Admettons que la progression de la population et que le déclin de l'AED s'annulent l'un l'autre, nous serions alors de retour au scénario original décrit précédemment lorsque tout le monde devait vivre au niveau du 13e centile occidental et que les riches devaient perdre deux tiers de leurs revenus.

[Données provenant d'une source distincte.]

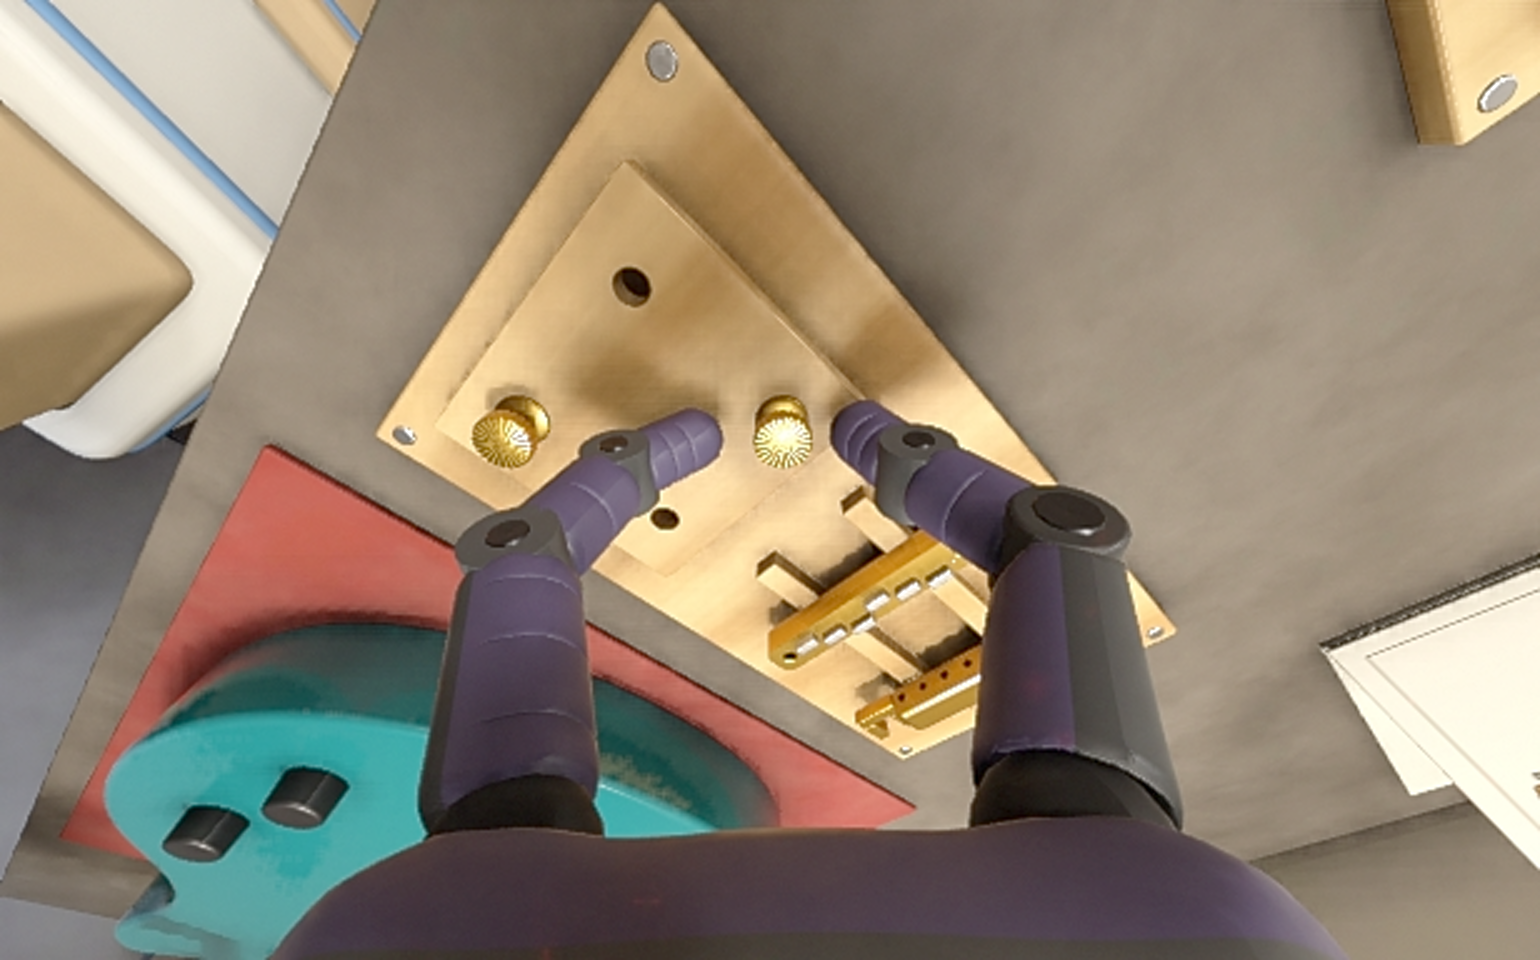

Il ne me semble pas que ce résultat, bien que nous puissions en modifier les hypothèses, soit vaguement susceptible de trouver un quelconque soutien politique, y compris parmi les partisans de la décroissance, dont beaucoup devraient réduire leur consommation d'environ 80 à 90 pour cent. Il serait plus logique de réfléchir sérieusement à la manière de réduire les émissions, de ne pas se faire d'illusion dans un monde très pauvre et inégal, mais de penser comment les biens et services les plus polluants pourraient être taxés pour réduire leur consommation. L'augmentation de leurs prix relatifs réduirait le revenu réel des riches (qui les consomment) et réduirait, même légèrement, l'inégalité mondiale. De toute évidence, nous devons réfléchir à la manière dont les nouvelles technologies peuvent être exploitées pour rendre le monde plus respectueux de l'environnement. Mais la décroissance n'est pas la voie à suivre.